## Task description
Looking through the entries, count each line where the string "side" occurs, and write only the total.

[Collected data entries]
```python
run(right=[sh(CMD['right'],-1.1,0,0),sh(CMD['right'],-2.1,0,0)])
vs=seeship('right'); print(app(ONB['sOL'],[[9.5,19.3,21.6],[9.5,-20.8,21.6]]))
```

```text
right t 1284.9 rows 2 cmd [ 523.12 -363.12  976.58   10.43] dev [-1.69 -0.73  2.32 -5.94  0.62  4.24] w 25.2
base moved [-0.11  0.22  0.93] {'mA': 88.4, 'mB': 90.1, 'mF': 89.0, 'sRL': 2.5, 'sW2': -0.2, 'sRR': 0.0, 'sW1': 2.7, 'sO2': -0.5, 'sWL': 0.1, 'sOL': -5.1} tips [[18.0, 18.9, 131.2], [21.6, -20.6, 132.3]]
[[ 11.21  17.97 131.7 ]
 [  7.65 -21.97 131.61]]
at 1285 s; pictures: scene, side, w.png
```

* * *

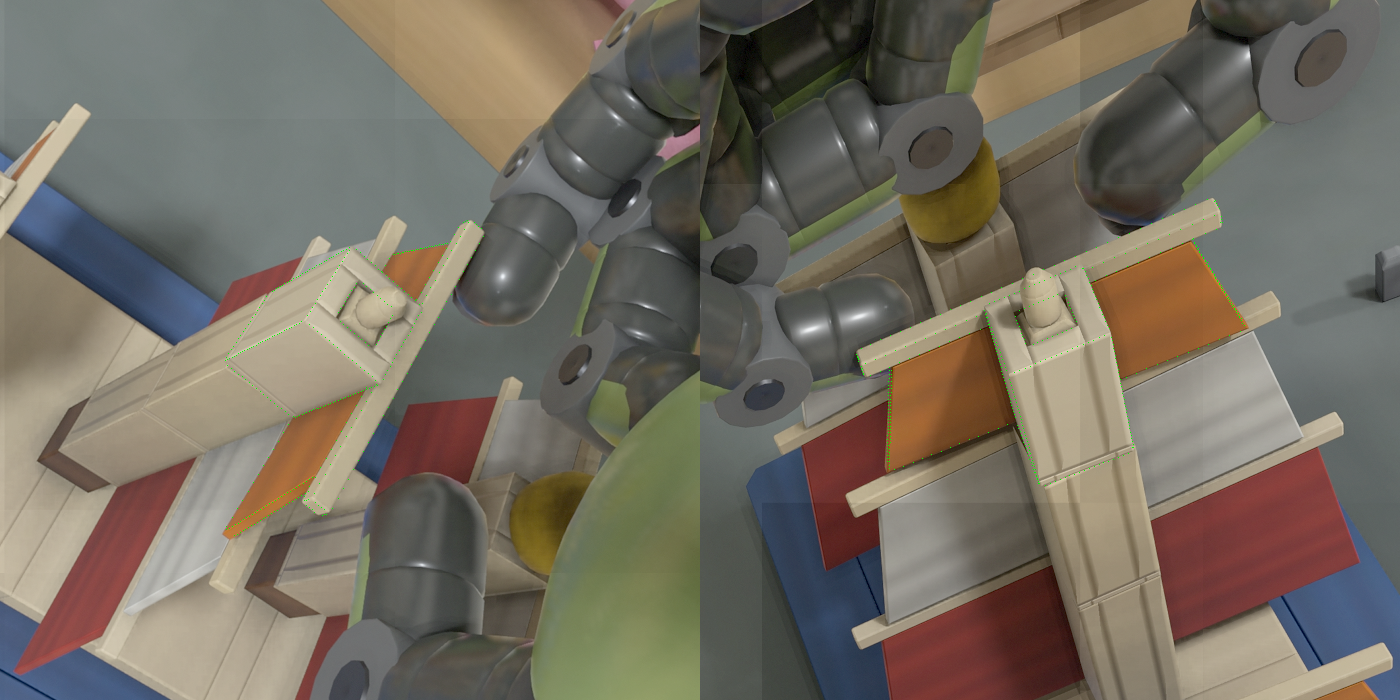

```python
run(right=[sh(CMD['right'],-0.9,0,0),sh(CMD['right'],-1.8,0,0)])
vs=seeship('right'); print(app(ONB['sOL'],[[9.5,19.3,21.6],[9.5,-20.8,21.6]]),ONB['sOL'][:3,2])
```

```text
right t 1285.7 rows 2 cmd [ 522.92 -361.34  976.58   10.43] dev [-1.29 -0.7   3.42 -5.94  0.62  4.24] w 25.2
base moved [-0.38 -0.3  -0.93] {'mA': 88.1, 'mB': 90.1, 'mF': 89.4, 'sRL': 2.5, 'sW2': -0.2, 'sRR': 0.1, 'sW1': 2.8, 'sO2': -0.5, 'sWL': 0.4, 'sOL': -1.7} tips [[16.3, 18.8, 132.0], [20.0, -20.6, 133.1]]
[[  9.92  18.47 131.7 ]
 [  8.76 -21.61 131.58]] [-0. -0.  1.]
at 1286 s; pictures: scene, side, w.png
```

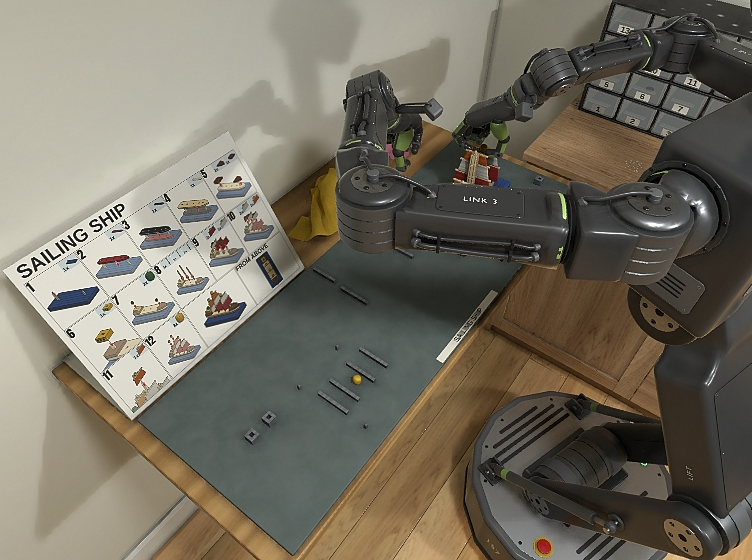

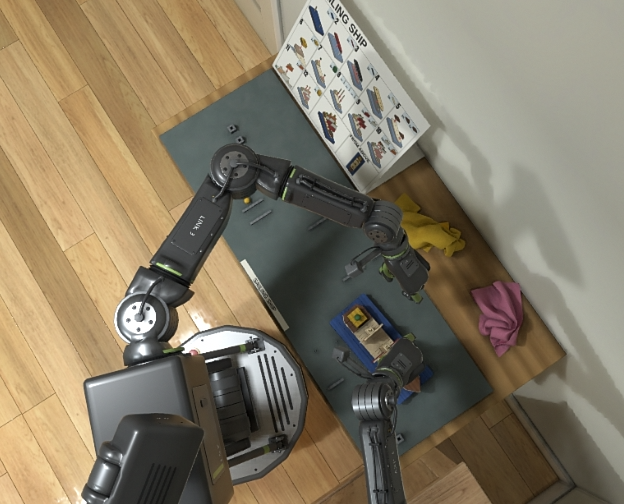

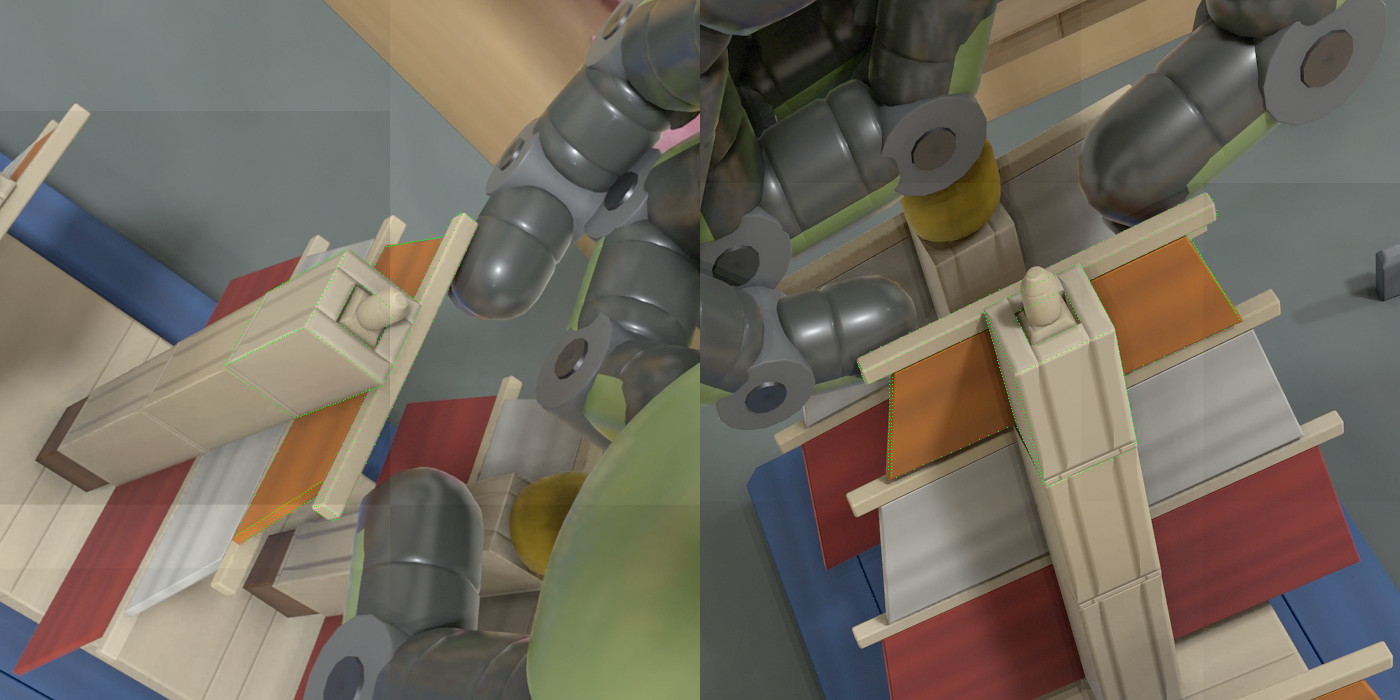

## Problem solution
2